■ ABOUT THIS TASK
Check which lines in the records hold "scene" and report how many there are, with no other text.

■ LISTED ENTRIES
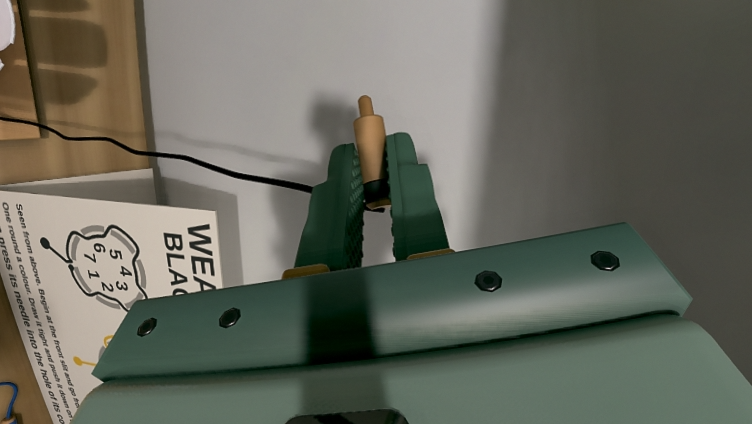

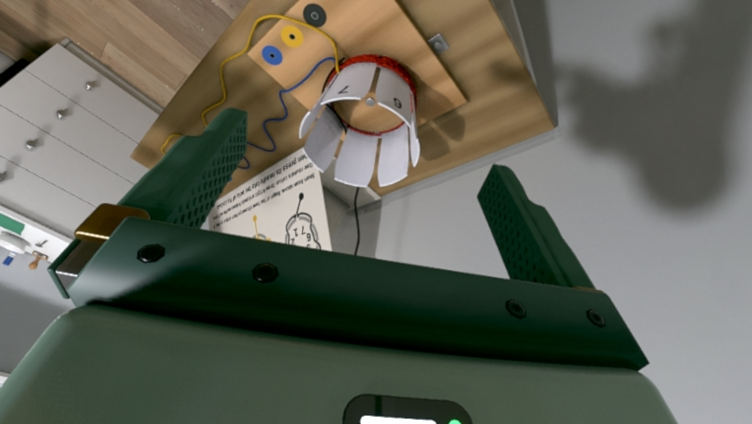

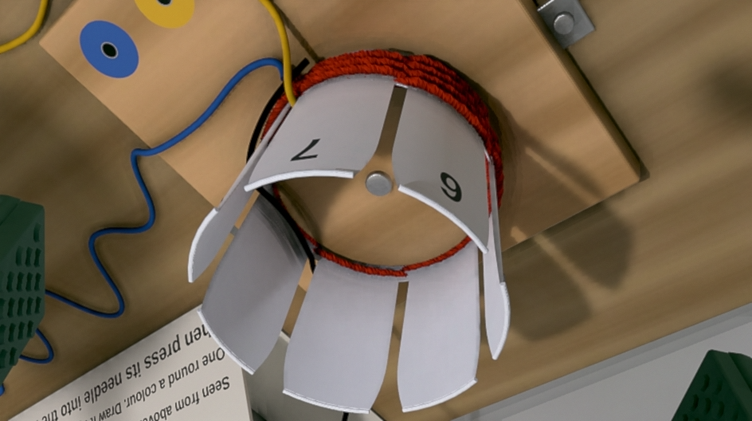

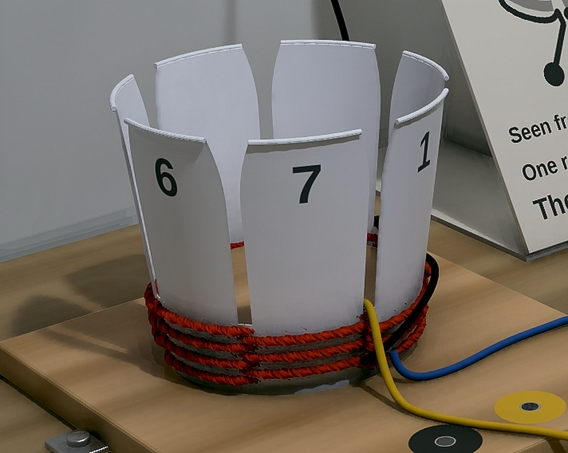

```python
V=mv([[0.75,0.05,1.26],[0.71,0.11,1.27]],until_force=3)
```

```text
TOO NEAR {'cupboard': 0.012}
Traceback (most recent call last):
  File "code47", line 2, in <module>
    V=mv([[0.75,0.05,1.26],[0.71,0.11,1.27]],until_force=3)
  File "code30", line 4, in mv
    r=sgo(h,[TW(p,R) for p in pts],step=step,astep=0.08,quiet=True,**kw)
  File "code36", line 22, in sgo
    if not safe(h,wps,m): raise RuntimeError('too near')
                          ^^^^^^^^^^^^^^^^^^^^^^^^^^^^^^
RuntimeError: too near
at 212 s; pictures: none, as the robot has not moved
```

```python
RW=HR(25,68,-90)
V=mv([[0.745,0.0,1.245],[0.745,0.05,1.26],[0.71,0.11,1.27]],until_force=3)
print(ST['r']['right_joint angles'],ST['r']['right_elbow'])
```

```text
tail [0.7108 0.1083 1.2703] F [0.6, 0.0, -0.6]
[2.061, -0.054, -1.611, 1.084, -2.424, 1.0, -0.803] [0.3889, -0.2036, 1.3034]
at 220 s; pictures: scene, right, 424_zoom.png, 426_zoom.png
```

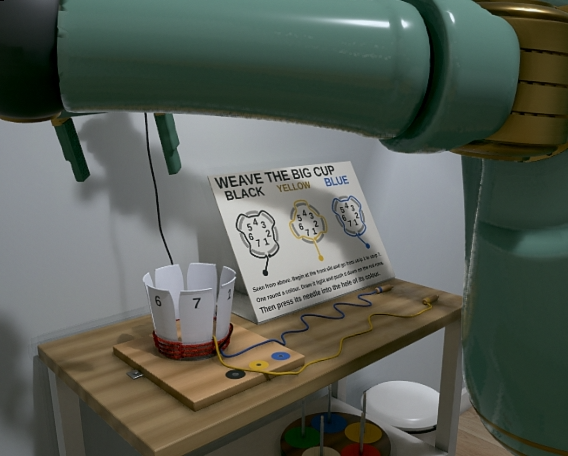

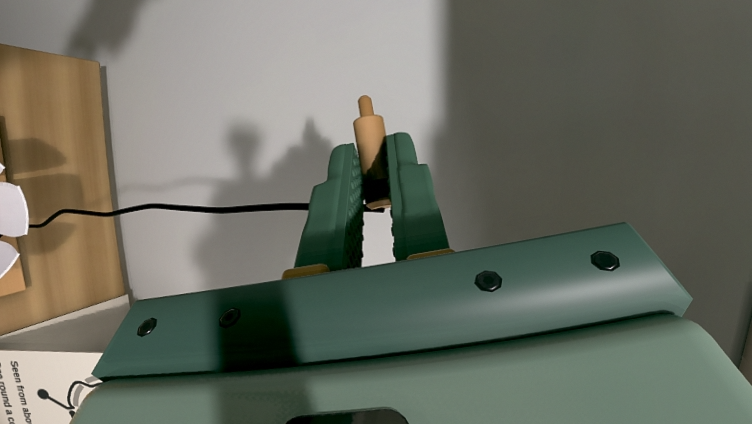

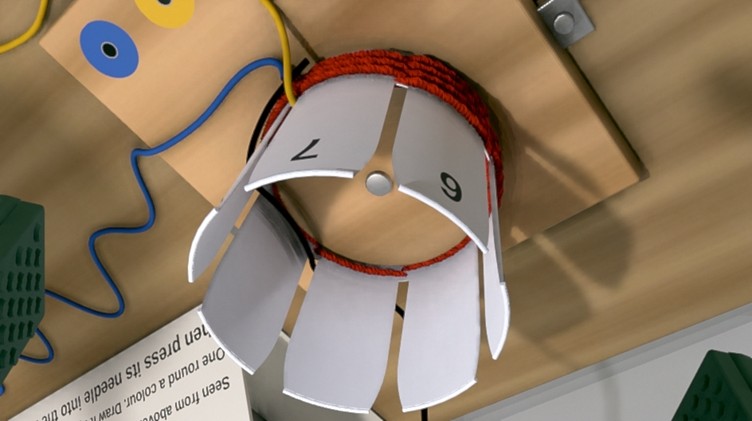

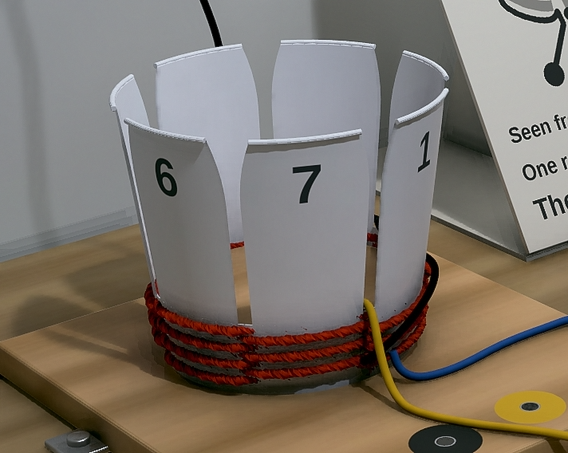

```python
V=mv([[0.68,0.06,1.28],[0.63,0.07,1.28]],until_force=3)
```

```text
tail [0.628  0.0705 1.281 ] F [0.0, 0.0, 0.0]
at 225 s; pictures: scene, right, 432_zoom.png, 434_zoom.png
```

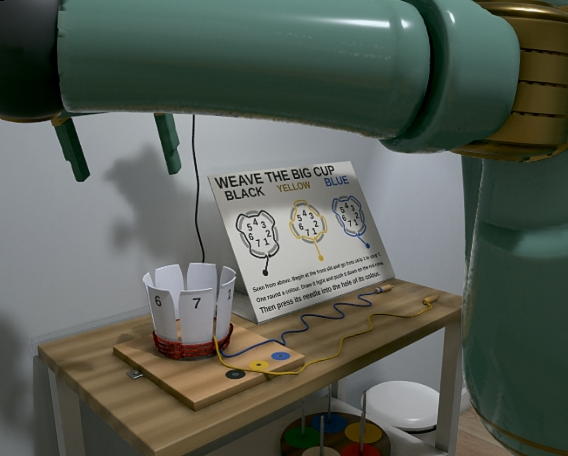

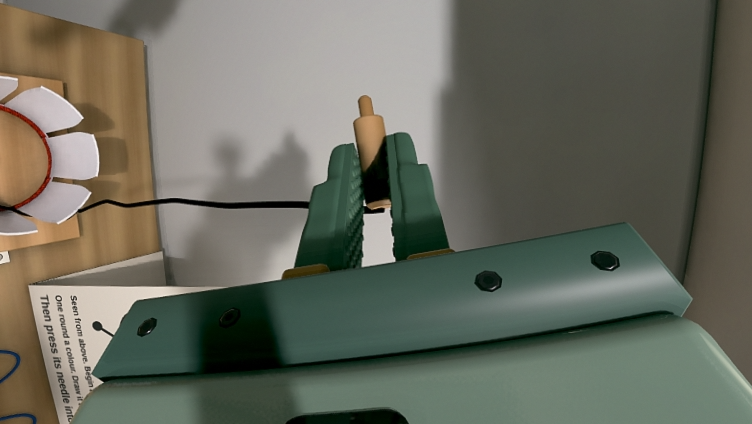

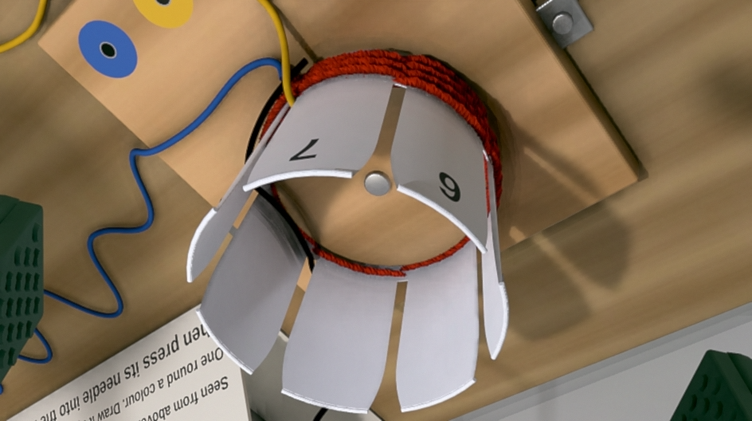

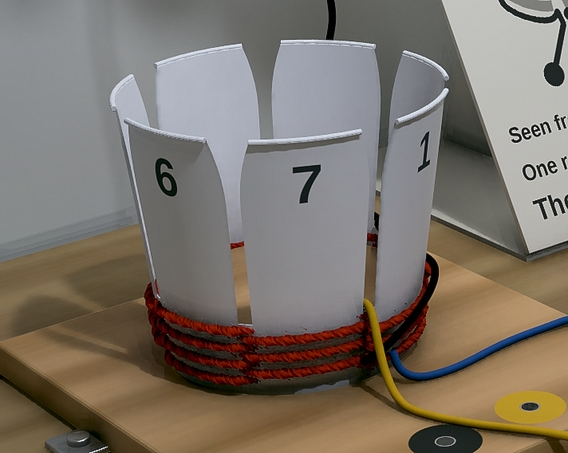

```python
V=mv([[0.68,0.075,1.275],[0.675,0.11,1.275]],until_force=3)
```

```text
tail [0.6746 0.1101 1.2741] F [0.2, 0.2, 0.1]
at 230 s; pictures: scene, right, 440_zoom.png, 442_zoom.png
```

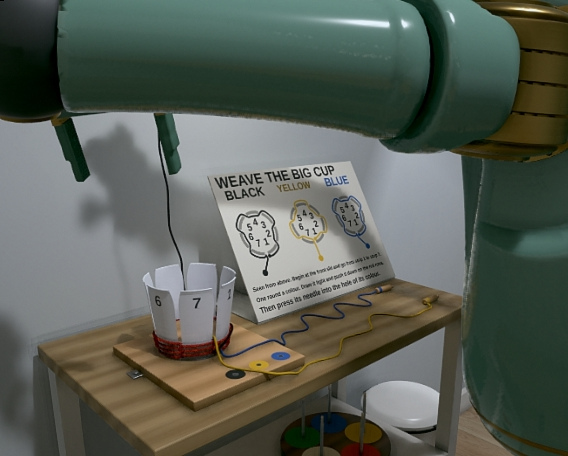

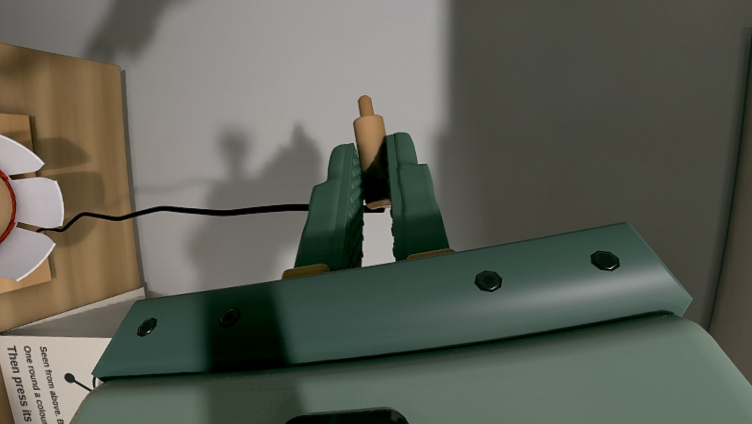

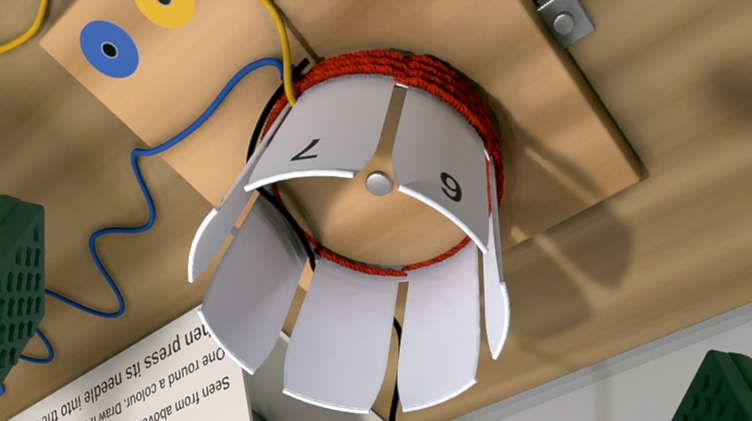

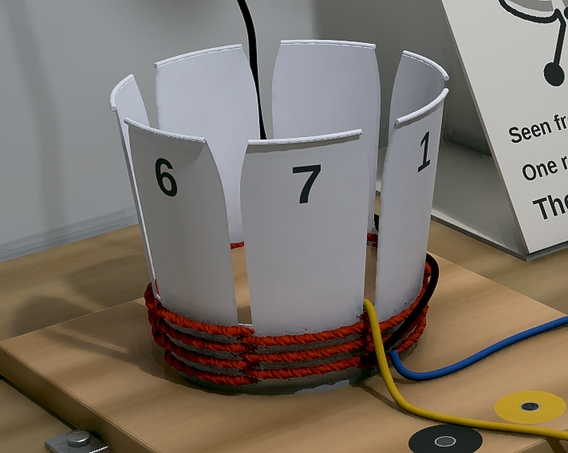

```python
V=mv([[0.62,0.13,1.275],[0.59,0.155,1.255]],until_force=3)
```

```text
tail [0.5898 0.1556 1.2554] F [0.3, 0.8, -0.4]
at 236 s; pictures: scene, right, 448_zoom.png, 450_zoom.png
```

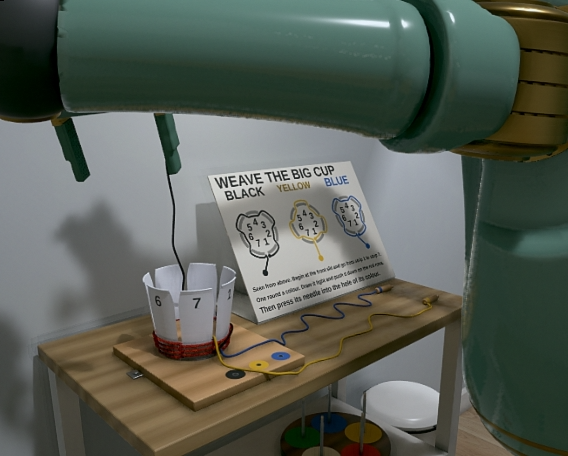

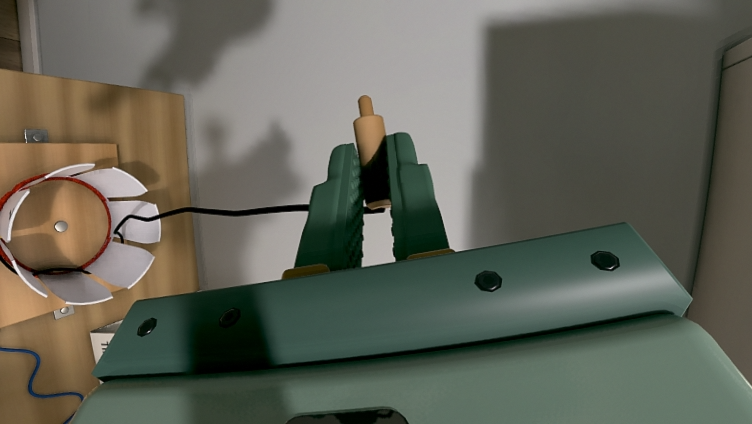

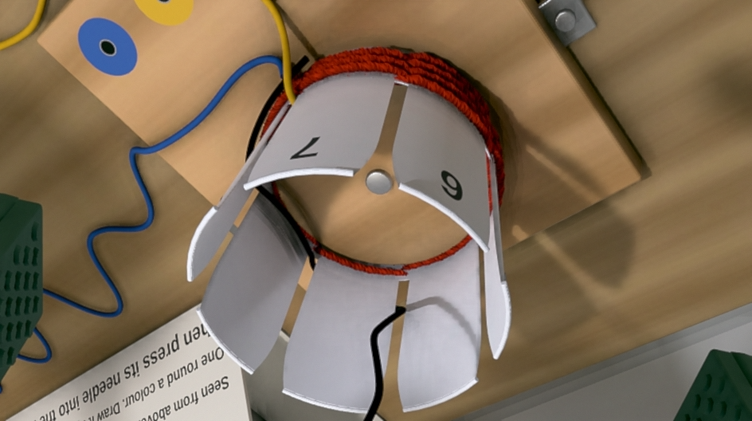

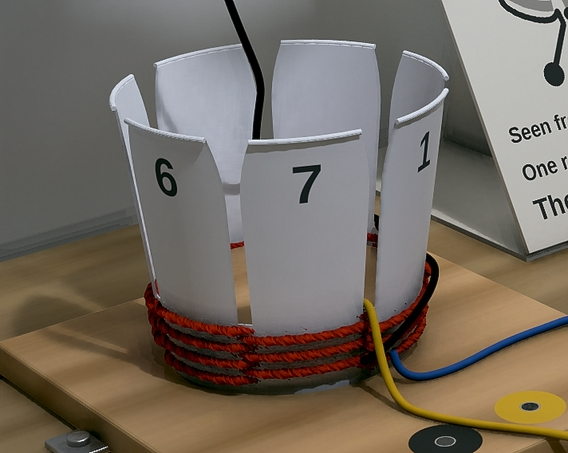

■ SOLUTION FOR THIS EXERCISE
4